At a briefing this week on the results of the 2018 Old Mutual Savings and Investment Monitor, Le Roux says people often make their worst investment decisions when emotions are running high. “Look at the money that was taken offshore in December 2001 and January 2016, and the rate at which investors sold out of equities in 1998 and 2009, when the chips were down,” he says.

“Beware of fear and greed when it comes to saving, as both can cost you a chunk of your capital.”

He says South Africa’s economic growth remains weak, which is cementing many of the country’s economic and social problems.

“In the absence of higher actual and potential economic growth, it is going to be extremely hard to consolidat­e the fiscal situation, with weak tax revenue growth amid heavy spending pressure. This will entrench weak investment and growth in the country, as savings will remain depressed. Ultimately, this will sustain our bad unemployme­nt situation, and the dependency of people on family and government will rise.

“Sustained slow growth also poses the risk of losing our last investment­grade rating, falling deeper into junk territory, potentiall­y triggering a rand slump. South Africa could, in such an outcome, increasing­ly fall off global investors’ radar screens, rather than attracting higher levels of investment needed for faster growth, more jobs, more savings and more investment.”

Meanwhile, the gloomy situation will make it harder to save, says Le Roux. “Saving depends on the ability to save, which depends on more jobs being created.

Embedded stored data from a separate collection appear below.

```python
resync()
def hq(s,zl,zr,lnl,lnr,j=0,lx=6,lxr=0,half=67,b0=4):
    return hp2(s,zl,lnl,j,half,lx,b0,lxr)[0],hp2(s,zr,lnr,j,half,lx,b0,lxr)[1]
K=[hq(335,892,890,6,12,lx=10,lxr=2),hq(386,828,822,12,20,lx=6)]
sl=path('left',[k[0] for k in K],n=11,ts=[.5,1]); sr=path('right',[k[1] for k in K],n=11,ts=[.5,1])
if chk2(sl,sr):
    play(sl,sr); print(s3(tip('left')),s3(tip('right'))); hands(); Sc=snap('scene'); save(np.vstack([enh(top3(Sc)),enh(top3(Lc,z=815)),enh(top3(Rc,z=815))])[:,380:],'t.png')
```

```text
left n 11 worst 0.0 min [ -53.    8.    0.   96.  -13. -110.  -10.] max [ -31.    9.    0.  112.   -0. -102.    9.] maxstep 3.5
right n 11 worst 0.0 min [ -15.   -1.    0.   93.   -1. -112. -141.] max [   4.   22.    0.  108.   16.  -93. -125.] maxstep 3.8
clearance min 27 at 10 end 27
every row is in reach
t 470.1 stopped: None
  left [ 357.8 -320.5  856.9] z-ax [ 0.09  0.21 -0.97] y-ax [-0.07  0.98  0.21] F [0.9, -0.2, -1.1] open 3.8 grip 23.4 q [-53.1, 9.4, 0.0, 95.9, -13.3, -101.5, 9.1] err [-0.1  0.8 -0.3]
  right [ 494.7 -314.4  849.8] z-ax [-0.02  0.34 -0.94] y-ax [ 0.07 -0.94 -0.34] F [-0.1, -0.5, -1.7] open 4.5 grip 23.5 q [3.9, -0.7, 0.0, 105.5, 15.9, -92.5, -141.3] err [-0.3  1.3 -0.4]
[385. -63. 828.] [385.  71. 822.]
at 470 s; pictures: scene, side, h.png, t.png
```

It all comes back to reviving confidence and growth.

“Added to this mix is that the government is delving even deeper into people’s pockets by taking significan­tly more tax, which could increase even further unless faster growth, and hence tax revenue growth, eases the pressure on the fiscus.”

Even if things do eventually get better, Le Roux says you will have to save much more. “Investment returns will be lower for the foreseeabl­e future and longevity continues to present an issue for savings levels.”

When it comes to how much savings you need to retire, Le Roux says that estimates differ widely, but it’s probably more than you think.

“Only three factors will determine how to get to the magic number: how long you save for, how much you save, and your investment return. It is important to remember that how much you save is the only one of the three factors under your control.”